The paper is a preprint from bioRxiv, entitled Improved genome inference in the MHC using a population reference graph, by Alexander Dilthey, Charles J Cox, Zamin Iqbal, Matthew R Nelson and Gil McVean http://dx.doi.org/10.1101/006973
In humans and many other species, while much is known about the extent and structure of genetic variation, such information is typically not used in assembling novel genomes. Rather, a single reference is used against which to map reads, which can lead to poor characterisation of regions of high sequence or structural diversity. Here, we introduce a population reference graph, which combines multiple reference sequences as well as catalogues of SNPs and short indels. The genomes of novel samples are reconstructed as paths through the graph using an efficient hidden Markov Model, allowing for recombination between different haplotypes and variants.
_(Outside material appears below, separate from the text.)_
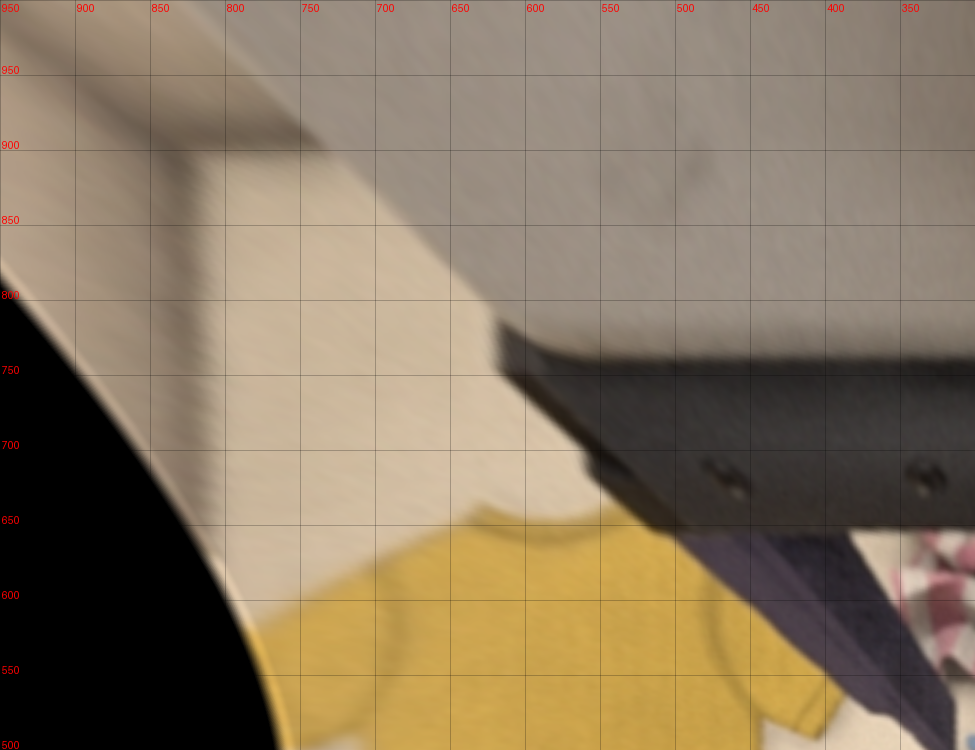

By applying the method to the 4.5Mb extended MHC region on chromosome 6, combining eight assembled haplotypes, sequences of known classical HLA alleles and 87,640 SNP variants from the 1000 Genomes Project, we demonstrate, using simulations, SNP genotyping, short-read and long-read data, how the method improves the accuracy of genome inference. Moreover, the analysis reveals regions where the current set of reference sequences is substantially incomplete, particularly within the Class II region, indicating the need for continued development of reference-quality genome sequences.